Я заметила миссис Роллинс в ночной рубашке, когда она, ссутулившись, пробежала мимо кухонной двери.

Он схватил её за локоть и с грохотом выбил тарелку у неё из рук.

В соседнем доме залаяла собака, один из сенбернаров миссис и мистера Клемсонов, и напугала меня до чёртиков.

Мистер и миссис Роллинс скрылись из виду, и я воспользовалась случаем, чтобы вытащить радиотелефон. Но гудки не шли. Я была слишком далеко от базы.

Он снова кричал внутри, но я ничего не могла разглядеть. Дерьмо. Мне нужно рассмотреть всё получше. Камера продолжала снимать, а я перекинула сумку через плечо и побежала вокруг дома. В темноте я ударилась бёдром о ржавый гриль. Но эта боль была ничто по сравнению с тем, что причинял сейчас Ансель Роллинс, напомнила я себе.

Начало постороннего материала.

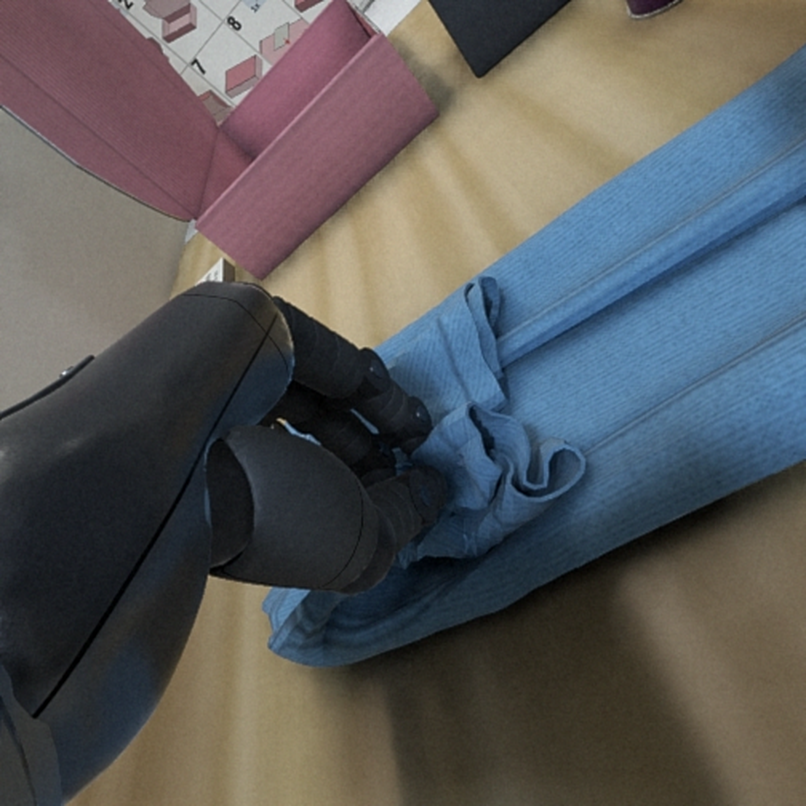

Я похромала на задний двор к шаткой, прогнившей веранде позади дома и там, через раздвижную стеклянную дверь, увидела их. Он ударил её по лицу тыльной стороной ладони с такой силой, что у меня перехватило дыхание. Его грубая хватка не позволила миссис Роллинс рухнуть на пол.

— Ты вызываешь у меня отвращение, женщина, — сказал он и швырнул её на кухонный стол. — Меня от тебя тошнит, бл*дь.

Этого должно быть достаточно, решила я, сама испытывая тошноту.

Миссис Роллинс сидела на кухонном стуле, съёжившись как скомканный лист бумаги. Тихие рыдания сотрясали её хрупкие плечи. Я ненавидела его. Я ненавидела Анселя Роллинса за то, что он вообще существовал. За то, что он так обращался со своей женой, за то, что заставлял своего сына вставать между ними. Я ненавидела этого человека всеми фибрами души.

— Если ты не прекратишь реветь, я дам тебе повод пореветь, — произнёс он заплетающимся языком.

«Перестаньте плакать, миссис Роллинс. Пожалуйста, перестаньте плакать».

Внезапно женщина подняла голову. Я видела, как шевелятся её губы, но не могла разобрать, что она говорит.